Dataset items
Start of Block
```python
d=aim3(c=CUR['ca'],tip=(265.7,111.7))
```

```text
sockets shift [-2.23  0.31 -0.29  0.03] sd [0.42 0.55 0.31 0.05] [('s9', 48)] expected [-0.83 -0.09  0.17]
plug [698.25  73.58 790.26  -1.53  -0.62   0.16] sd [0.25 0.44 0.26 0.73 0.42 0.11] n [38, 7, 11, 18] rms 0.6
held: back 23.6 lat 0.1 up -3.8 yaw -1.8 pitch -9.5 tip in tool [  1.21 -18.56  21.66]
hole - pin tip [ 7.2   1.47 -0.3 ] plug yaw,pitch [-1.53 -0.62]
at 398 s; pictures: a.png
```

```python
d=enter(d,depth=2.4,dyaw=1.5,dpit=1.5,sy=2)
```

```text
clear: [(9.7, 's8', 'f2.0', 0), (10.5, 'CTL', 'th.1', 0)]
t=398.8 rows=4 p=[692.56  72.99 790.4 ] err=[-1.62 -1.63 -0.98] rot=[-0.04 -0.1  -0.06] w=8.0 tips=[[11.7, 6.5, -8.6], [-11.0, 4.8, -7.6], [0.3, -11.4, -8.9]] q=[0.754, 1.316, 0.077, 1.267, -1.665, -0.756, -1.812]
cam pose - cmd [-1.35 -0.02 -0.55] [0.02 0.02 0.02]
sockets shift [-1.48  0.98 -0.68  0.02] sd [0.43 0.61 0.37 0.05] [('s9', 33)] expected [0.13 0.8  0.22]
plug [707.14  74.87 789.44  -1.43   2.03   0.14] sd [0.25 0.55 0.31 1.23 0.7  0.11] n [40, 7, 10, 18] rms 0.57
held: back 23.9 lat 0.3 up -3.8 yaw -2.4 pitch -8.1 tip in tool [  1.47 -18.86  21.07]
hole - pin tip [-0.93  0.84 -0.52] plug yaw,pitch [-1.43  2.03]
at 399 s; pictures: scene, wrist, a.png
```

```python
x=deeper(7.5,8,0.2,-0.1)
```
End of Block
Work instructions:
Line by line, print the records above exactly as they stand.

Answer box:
```python
d=aim3(c=CUR['ca'],tip=(265.7,111.7))
```

```text
sockets shift [-2.23  0.31 -0.29  0.03] sd [0.42 0.55 0.31 0.05] [('s9', 48)] expected [-0.83 -0.09  0.17]
plug [698.25  73.58 790.26  -1.53  -0.62   0.16] sd [0.25 0.44 0.26 0.73 0.42 0.11] n [38, 7, 11, 18] rms 0.6
held: back 23.6 lat 0.1 up -3.8 yaw -1.8 pitch -9.5 tip in tool [  1.21 -18.56  21.66]
hole - pin tip [ 7.2   1.47 -0.3 ] plug yaw,pitch [-1.53 -0.62]
at 398 s; pictures: a.png
```

```python
d=enter(d,depth=2.4,dyaw=1.5,dpit=1.5,sy=2)
```

```text
clear: [(9.7, 's8', 'f2.0', 0), (10.5, 'CTL', 'th.1', 0)]
t=398.8 rows=4 p=[692.56  72.99 790.4 ] err=[-1.62 -1.63 -0.98] rot=[-0.04 -0.1  -0.06] w=8.0 tips=[[11.7, 6.5, -8.6], [-11.0, 4.8, -7.6], [0.3, -11.4, -8.9]] q=[0.754, 1.316, 0.077, 1.267, -1.665, -0.756, -1.812]
cam pose - cmd [-1.35 -0.02 -0.55] [0.02 0.02 0.02]
sockets shift [-1.48  0.98 -0.68  0.02] sd [0.43 0.61 0.37 0.05] [('s9', 33)] expected [0.13 0.8  0.22]
plug [707.14  74.87 789.44  -1.43   2.03   0.14] sd [0.25 0.55 0.31 1.23 0.7  0.11] n [40, 7, 10, 18] rms 0.57
held: back 23.9 lat 0.3 up -3.8 yaw -2.4 pitch -8.1 tip in tool [  1.47 -18.86  21.07]
hole - pin tip [-0.93  0.84 -0.52] plug yaw,pitch [-1.43  2.03]
at 399 s; pictures: scene, wrist, a.png
```

```python
x=deeper(7.5,8,0.2,-0.1)
```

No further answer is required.